Pero no volvió. Ni lo haría nunca, aunque mamá,
desesperada, decidiera volver a jugar al escondite de Martina una y otra vez, y
repitiera el ritual de la carta arrugada y los naipes (con cada uno de ellos)
que había guardado bajo su almohada durante todo aquel tiempo. Mucho tiempo. No
era capaz de decir cuánto.
Nunca pasaba nada. No había nadie en el cobertizo,
lo había comprobado muchas veces. Algo iba mal.
Enfadada y con ganas de rebobinar el tiempo hasta
ese preciso momento en que pensó que aquello no era más que un juego de niños,
entraba en casa a gritar y llorar desconsolada. Eso le ayudaba. A decir verdad, desde que Martina había
desaparecido en su realidad, lo hacía casi constantemente, cada día desde que
se había cumplido una semana de la desaparición, justo un mes después del accidente.

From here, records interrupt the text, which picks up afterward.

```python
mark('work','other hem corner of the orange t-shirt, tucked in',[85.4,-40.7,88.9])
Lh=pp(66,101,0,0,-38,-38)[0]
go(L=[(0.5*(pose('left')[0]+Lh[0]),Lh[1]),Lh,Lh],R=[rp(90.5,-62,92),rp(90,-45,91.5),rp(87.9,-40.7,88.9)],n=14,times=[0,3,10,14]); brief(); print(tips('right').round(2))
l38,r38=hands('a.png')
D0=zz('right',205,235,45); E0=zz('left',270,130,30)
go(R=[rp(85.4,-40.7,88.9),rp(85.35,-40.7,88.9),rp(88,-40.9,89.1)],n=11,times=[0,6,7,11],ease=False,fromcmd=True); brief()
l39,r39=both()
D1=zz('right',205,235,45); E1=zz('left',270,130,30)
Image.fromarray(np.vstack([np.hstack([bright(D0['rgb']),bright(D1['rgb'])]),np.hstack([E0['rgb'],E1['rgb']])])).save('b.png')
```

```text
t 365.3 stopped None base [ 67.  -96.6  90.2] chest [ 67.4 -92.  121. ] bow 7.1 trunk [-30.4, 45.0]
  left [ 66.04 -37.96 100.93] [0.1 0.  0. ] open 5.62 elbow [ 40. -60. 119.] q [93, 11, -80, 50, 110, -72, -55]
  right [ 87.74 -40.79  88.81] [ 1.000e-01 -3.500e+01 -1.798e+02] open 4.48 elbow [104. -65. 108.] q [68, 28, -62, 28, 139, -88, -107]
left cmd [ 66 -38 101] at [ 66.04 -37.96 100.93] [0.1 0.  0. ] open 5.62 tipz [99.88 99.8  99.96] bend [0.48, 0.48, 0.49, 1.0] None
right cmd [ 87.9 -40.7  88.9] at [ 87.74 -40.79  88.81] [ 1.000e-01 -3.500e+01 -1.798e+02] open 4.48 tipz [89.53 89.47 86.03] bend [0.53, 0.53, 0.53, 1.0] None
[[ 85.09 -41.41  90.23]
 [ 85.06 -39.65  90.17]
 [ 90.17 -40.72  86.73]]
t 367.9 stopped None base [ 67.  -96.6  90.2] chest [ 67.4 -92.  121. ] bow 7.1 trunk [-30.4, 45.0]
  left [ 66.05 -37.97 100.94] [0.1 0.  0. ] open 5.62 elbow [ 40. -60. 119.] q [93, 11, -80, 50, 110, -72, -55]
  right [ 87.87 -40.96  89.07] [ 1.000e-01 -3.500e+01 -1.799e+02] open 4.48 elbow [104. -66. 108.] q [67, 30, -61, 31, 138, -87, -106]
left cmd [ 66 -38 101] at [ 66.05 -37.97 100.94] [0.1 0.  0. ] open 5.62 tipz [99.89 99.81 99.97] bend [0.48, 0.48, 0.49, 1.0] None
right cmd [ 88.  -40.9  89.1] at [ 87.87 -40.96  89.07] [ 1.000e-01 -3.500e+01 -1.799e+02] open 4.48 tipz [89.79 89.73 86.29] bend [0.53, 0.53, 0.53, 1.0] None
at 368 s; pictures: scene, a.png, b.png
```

Justo el tiempo en el que Martina había
comenzado a postergar sus entradas a la casa, justo desde que encontraran el
cuerpito de la nena en el cobertizo, sin vida. Justo desde que habían detenido
al hombre que vivía en la casa oscura… De repente todo volvió: el dolor, las
sirenas de la ambulancia, los coches patrulla en la calle, la casa llena de
gente: policías que hacían su trabajo y vecinos que no buscaban más que husmear.
Ese olor a tierra mojada, a sangre…Aquella bolsa de plástico con cremallera, el
señor esposado… Todo volvió. —Entonces, nadie vio nada. Pero yo lo vi todo. Vi
cómo el señor de la casa oscura invitaba a Martina a jugar a dentro. Vi cómo la
nena cruzaba la valla. Vi lo que el señor de la casa oscura le hacía a Martina,
lo vi dejar su cuerpo en el cobertizo, cómo
a duras penas escribía la carta y fabricaba los naipes, vi cómo mamá la
buscaba. ¿Quién crees si no que había puesto la caja y la carta sobre el
columpio? Yo, fui yo—.
Y como si se tratase de un sueño, en el silencio,
la olió. Sí, era el cálido olor de la nena. De pronto, la vocecita de la niña
inundó la estancia con una canción: “una
aguja y un dedal, da media vuelta y lo encontrarás”…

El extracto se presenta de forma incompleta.